Elbette şunu da kısaca belirtmek ve unutmamak gerekir; Derezor hamlesi, DAİŞ devletinin fiziki, simgesel bitirilişi açısından önem taşımaktadır. DAİŞ Derezor’da bitirildi. Ancak Afrin’de, İdlip’te, Crablus’ta halen vardır. AKP-MHP devleti kendi gerçek yüzünü Afrin’de her gün ortaya koyuyor. Esasında DAİŞ Afrin’de bitirildiğinde, Türk devleti Afrin’den çıkarıldığında DAİŞ’in kalıcı bitirilmesinden bahsedebiliriz.
KADINLARIN KÜRESEL DİRENİŞİ İLMEK İLMEK ÖRÜLÜYOR
8 Mart’tan, 21 Mart Newroz bayramına geçerken önümüzdeki sürece dair mesajlarınız nedir? Kadınlar sürece nasıl bir katılım sağlamalıdır?
2019 yılına Leyla Güven’lerin öncülüğünde direniş ile başladık. Newroz ile birlikte halkımızın, kadınların direnişi zirveye ulaşacaktır. Tüm Kürdistan da Reber Apo’nun geliştirdiği mücadelenin öncülüğünde yeni bir bahar doğuyor. Bu bahar kadınların, halkların baharıdır. Bütün faşist saldırılara, tutuklanmalara, işkencelere, yoksullaştırmalara, öldürmelere karşı umudumuz çok büyüktür. Çünkü direniş ruhumuz canlıdır. Kadınların öncülüğünde özgürlük mücadelemiz mutlaka kazanacak, faşizm kaybedecektir. Özgürlük kazanacaktır. Bu yıl Dünya’da, Ortadoğu’da ve Kürdistan’daki 8 mart eylemlilikleri özgürlük arayan kadın duruşları, giderek büyüyen kadın kitleleri bunu görkemli bir şekilde göstermiştir. Bu açıdan kadın özgürlük çizgisinde derinleşerek ve bölgedeki, Dünya da ki kadınlarla ortak dayanışma, eylemlilikler yanında alternatif yaşamın inşa edilmesinde de birlikte çalışmamızın zorunluluğu bu 8 Mart’ta yakıcı bir şekilde ortaya çıktı. Sadece protesto, yürüyüş ve eylemlilikler değil. Bununla birlikte her halktan, inançtan, düşünceden kadınlarla daha fazla bir araya gelme ve bugünden başlayarak geleceğin dünyasını emeğimiz, aklımız, yeteneklerimiz ile yeniden yaratmamız gerekiyor.
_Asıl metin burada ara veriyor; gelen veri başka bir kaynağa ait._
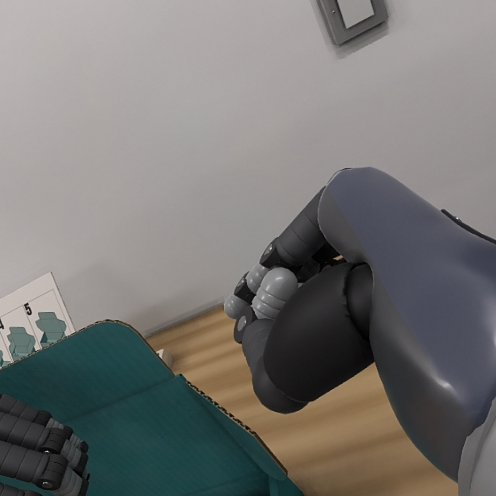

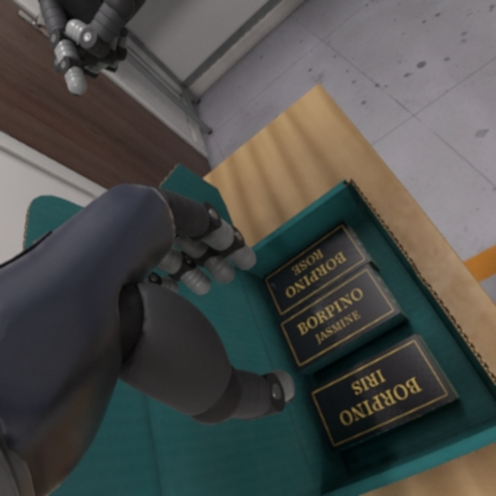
Bunun içinde çok daha fazla çalışma, yılmadan, pes etmeden bir ilerleyiş ile yürümek gereklidir. Bunu başarmanın zemini her zamankinden fazla oluşmuştur. 21. Yüzyılı mutlaka kadınların, halkların yüzyılı haline getirmeliyiz. Bunu dışındaki seçenekler karanlıktır. Faşizmdir. Köleliktir. Ki tarihsel olarak kadınlar ataerkil sisteme, zora, şiddet uygulamalarına karşı tüm zorluklara, bedellere karşı direndiler. Şimdiki direnişimizin anlamı derindir. Hem direniyoruz. Hem de aynı anda özgür yaşamı, ilişkileri, alternatifi ilmek ilmek örüyoruz. Kadınların küresel direnişi, ortaklaşması gelişiyor. Bu anlamda başarıya doğru umutla dolu bir yürüyüşümüz söz konusudur.
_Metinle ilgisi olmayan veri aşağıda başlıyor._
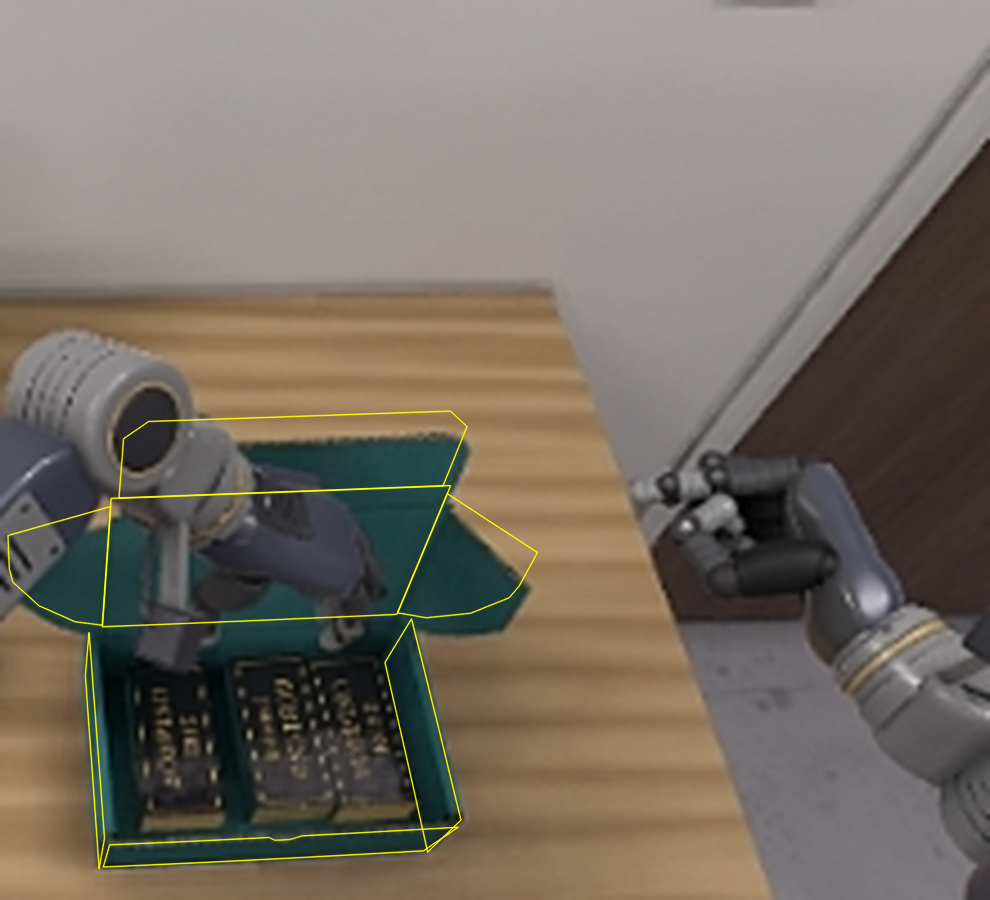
Kadınlar olarak Dünya’da ve özellikle Kürdistan’da Erdoğan-bahçeli şahsında gelişen faşist saldırıların son derece planlı geliştirildiğinin farkındayız. Kadın özgürlükleri, kadınların elde ettiği haklar tamamı ile bitirilmek isteniyor. 2019 yılı önemlidir. Mutlaka kadınlar olarak faşizmi geriletmemiz gerekiyor. Çalışmalarımızın merkezine faşizme karşı direniş koyarak özgürlük eğilimini geliştirmemiz hayatidir.
Dolayısı ile 8 Mart’ta özgür kadın, dayanışması, ortaklaşma ruhu temelinde tüm kadınları Newroz alanlarını doldurmaya ve mücadelemizi sürekli yükseltmeye çağırıyorum. Şimdi kazanacağımız her an geleceğin özgürlük temelinin yapılanmasında stratejik bir dönemi oluşturacaktır. 8 Mart’lardan 21 Mart’lara yükselen kadın ve halkların iradesi, mücadelesi Ortadoğu ve Dünya’da mutlaka başarı kazanacaktır.